December 4, 2022


Capturing Magic Moments

Is your RED Komodo REDVOLT BP or other battery not charging? Here’s how to fix it

3 min read

With everything going battery powered these days and as many of them being produced as there are today, it’s inevitable that some will turn up dead on arrival. This is what Tyler Edwards experienced with his REDVOLT BP batteries for his RED Komodo camera. You put it on the camera, plug it in to charge and nothing. But Tyler thinks he found a solution to fix his DOA batteries.

In this video he walks us through his process which basically consists of disconnecting and reconnecting the batteries from the power source about 20-30 times until they suddenly come back to life and start charging normally. It seems like a bit of a strange solution, but it seems to work.
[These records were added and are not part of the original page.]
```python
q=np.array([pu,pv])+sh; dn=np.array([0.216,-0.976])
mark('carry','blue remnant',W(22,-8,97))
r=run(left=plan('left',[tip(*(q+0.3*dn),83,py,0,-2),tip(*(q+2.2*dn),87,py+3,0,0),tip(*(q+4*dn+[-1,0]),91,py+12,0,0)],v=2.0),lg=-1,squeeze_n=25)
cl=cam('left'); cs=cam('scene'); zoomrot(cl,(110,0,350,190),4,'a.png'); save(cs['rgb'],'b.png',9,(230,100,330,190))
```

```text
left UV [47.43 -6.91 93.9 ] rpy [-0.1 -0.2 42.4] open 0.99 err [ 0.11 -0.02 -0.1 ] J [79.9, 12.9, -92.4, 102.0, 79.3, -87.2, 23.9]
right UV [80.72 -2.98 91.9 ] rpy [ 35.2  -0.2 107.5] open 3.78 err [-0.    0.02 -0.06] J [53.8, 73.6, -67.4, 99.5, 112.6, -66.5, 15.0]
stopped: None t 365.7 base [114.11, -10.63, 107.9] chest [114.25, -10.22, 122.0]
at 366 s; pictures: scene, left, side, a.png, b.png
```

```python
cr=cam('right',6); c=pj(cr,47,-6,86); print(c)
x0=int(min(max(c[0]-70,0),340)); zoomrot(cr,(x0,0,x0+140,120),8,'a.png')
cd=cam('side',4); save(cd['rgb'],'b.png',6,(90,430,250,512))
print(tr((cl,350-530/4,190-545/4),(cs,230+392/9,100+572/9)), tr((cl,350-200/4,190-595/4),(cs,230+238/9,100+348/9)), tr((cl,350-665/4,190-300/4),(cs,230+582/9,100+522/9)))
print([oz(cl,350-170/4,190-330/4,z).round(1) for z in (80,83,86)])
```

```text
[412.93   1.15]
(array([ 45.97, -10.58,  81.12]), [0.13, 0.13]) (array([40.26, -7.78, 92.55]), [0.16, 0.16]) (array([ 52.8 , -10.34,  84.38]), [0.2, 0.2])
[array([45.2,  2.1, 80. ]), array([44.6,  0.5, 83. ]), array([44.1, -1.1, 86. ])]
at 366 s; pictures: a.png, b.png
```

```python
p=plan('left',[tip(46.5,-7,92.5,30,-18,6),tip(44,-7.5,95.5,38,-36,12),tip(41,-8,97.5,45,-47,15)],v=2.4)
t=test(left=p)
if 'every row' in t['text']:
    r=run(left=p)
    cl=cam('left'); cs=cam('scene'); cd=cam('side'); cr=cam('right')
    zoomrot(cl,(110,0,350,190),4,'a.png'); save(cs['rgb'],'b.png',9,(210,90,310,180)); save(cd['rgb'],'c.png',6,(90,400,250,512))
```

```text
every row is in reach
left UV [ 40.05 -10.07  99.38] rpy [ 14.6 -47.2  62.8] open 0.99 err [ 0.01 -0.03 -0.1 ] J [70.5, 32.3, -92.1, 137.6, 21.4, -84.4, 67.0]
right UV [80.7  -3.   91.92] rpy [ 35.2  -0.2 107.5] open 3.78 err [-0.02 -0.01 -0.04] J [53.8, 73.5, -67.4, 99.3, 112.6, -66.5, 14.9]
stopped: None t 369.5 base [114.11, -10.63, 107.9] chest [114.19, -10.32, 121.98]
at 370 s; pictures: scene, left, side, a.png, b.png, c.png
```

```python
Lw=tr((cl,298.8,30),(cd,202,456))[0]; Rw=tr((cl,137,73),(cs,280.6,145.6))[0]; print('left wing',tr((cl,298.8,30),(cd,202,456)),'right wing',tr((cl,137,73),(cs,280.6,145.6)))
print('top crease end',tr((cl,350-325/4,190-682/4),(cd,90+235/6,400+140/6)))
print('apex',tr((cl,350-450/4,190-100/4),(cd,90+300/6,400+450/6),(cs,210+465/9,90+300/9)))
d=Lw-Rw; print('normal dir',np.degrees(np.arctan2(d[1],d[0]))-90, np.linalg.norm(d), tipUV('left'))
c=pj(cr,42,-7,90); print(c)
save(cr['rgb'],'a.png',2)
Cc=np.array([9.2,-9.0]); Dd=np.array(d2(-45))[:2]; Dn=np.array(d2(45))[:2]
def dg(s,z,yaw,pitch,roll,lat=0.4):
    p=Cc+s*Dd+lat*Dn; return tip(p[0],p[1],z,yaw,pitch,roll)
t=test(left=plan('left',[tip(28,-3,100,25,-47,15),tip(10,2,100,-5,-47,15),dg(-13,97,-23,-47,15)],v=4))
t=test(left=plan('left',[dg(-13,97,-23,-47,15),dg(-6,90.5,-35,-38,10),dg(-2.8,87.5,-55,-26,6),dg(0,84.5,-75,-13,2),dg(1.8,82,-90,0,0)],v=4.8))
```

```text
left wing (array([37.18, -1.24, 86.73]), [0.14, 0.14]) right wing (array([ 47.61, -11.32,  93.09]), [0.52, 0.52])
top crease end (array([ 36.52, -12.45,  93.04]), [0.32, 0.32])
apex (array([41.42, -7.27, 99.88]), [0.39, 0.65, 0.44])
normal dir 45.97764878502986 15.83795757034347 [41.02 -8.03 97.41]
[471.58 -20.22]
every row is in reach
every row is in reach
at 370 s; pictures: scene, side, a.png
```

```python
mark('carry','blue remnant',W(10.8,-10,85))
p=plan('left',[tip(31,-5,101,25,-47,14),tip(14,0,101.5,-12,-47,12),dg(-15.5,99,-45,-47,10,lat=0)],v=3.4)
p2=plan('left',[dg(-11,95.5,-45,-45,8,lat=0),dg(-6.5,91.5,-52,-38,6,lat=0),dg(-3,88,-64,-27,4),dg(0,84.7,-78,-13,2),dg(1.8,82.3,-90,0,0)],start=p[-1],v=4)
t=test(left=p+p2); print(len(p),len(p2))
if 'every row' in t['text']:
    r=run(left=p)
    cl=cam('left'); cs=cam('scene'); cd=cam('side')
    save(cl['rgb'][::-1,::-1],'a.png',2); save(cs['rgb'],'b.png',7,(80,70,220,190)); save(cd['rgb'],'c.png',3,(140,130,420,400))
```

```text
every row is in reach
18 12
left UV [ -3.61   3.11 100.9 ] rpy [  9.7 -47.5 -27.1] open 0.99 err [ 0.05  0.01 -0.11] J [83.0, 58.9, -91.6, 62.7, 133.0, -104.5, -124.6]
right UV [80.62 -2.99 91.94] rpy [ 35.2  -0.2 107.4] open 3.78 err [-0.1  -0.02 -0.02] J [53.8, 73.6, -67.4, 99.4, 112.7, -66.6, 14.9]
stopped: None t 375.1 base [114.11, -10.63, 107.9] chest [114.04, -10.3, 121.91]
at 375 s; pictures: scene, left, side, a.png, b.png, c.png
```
I think I have an idea why.

I’ve seen DOA batteries on products I’ve received myself a few times over the past few years. And it’s also a problem I’ve experienced with products with built-in, non-replaceable batteries – I look to you gimbal makers!

Lithium-ion cells, found in most batteries and devices today, have a “safe” voltage range. While they are typically rated for 3.7V nominal, they generally offer 4.2V when fully charged. When they are used, their voltage drops. Typically you don’t want them to go below about 3.2V. At this voltage, approximately 95% of the battery capacity is used. Some cells can handle lower voltages, but 3.2V is a good rule of thumb.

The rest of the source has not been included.